Iraq and moral obligation

In the time before the war in Iraq, Colin Powell famously instructed President Bush in the "Pottery Barn rule." In other words, you break it, you buy it.

As we know, the administration couldn't have botched things better if it had tried. Let's presume for a second that the war was justified. The administration threw out State Department recommendations for the post-invasion phase and naively assumed that this period would prove a cakewalk. There's much more, including this week's report about a US probe of fraud involving billions of dollars in weapons for Iraqi and American forces.

It's no wonder that many Americans would just like the war -- or US involvement in it -- to go away.

Most of the attention about the recent first seasonal episode of HBO's Real Time with Bill Maher has gone to actor Tim Robbins's excoriation of Cheney biographer Stephen Hayes. Yet another member of their panel, an NPR journalist, made a provocative point: that American liberals are selective when it comes to human rights, caring more about this subject in the US and some other countries than in Iraq. I think she was on to something.

In related news, the New York Times reports today on how few of the Iraqis who have aided the US in their country are reaching American safe havens:

BAGHDAD — Despite a stepped-up commitment from the United States to take in Iraqis who are in danger because they worked for the U.S. government and military, very few are signing up to go, resettlement officials said.

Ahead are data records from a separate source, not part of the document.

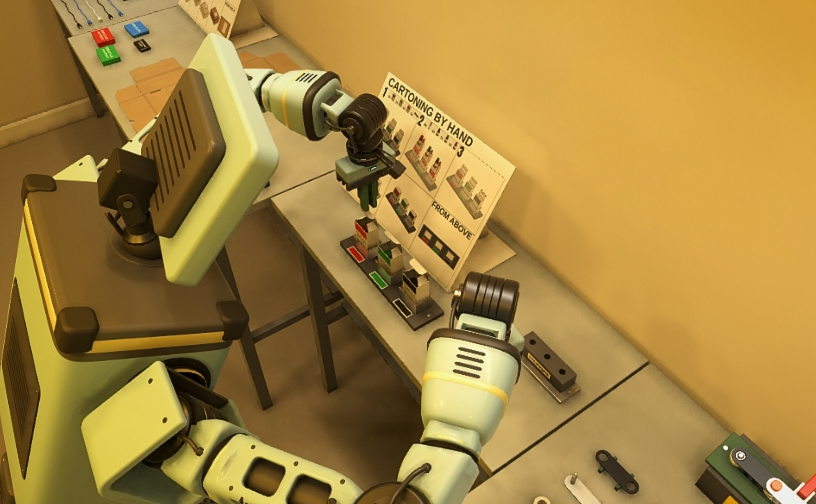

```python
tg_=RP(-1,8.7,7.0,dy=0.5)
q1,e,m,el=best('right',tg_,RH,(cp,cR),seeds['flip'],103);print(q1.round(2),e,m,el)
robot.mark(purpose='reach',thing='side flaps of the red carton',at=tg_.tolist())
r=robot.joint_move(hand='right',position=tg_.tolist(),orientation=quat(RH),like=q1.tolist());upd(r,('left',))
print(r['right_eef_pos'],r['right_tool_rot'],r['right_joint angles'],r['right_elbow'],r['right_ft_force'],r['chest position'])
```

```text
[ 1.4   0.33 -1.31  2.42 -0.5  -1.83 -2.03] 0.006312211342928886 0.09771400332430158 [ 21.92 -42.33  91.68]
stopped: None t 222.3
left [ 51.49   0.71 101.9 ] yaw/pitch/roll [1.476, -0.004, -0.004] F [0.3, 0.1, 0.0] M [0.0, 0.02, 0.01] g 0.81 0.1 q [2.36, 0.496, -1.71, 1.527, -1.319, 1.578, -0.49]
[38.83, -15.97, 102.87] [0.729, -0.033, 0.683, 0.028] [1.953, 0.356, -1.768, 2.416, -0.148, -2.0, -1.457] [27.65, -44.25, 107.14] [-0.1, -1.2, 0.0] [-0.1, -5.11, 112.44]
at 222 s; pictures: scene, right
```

The reason, Iraqis say, is that they are not allowed to apply in Iraq, requiring them to make a costly and uncertain journey to countries like Syria or Jordan, where they may be turned away by border officials already overwhelmed by fleeing Iraqis.

The United Nations has submitted more than 9,000 Iraqis to the United States for consideration as refugees since the State Department announced a new resettlement program in February, but only about 5 percent of the applicants are former employees connected with the U.S. war effort, according to figures provided by the United Nations and the International Organization for Migration, the agencies processing the cases.

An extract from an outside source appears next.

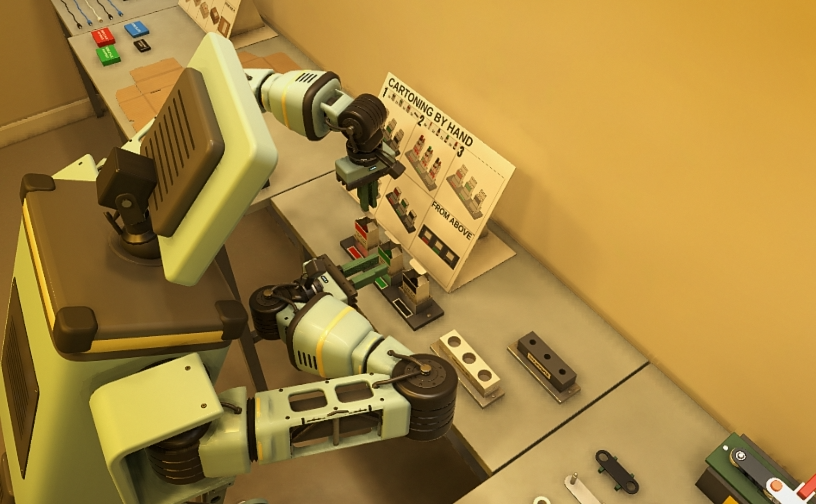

This year, administration officials began publicly discussing the special dangers faced by Iraqis working with Americans here and acknowledging the need to grant them safe haven in the United States. To that end, the Bush administration has set up a special program for a small number of Iraqis, which gives preferential treatment to full-time employees of the U.S. Embassy, currently about 125 in Baghdad, and to 500 interpreters by allowing them to skip the lengthy U.N. refugee process once they leave Iraq.

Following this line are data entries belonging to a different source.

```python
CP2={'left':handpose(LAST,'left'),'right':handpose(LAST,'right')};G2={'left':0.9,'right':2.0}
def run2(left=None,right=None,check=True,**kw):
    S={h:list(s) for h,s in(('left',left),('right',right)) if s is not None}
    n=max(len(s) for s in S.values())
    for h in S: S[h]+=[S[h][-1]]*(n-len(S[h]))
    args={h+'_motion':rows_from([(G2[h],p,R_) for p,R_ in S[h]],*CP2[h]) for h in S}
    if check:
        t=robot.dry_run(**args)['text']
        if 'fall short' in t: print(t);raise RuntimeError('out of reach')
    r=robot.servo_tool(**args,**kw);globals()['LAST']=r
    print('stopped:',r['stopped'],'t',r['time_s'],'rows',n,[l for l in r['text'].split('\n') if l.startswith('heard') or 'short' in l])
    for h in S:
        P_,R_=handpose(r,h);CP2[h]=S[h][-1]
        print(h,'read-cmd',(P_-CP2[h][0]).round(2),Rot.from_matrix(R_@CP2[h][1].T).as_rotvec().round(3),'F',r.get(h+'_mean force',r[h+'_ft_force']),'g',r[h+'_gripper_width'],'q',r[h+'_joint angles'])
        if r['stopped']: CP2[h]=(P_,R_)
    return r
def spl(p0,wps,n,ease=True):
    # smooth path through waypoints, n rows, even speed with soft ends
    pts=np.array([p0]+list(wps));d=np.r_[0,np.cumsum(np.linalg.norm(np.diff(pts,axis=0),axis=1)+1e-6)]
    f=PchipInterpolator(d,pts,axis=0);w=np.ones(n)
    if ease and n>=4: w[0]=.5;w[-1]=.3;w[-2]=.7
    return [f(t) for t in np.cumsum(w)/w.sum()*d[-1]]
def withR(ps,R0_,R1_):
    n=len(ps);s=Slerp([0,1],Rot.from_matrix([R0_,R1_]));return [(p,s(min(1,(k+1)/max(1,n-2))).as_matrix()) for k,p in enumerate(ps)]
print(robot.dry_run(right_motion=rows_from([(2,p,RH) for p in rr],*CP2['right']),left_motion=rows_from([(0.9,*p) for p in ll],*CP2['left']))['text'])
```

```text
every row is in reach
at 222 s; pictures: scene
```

But thousands more Iraqis work for the United States through contractors like Titan, a subsidiary of L-3 Communications; DynCorp International; Parsons Corp.; and Triple Canopy. In all, 69,000 Iraqis work on contracts with the Defense Department through Iraqi and foreign companies, according to the U.S. military. They are cleaners, construction workers, drivers, security guards, to name a few, and although they face the same reprisals as anyone working more directly with the U.S. government, they do not fall into the special category.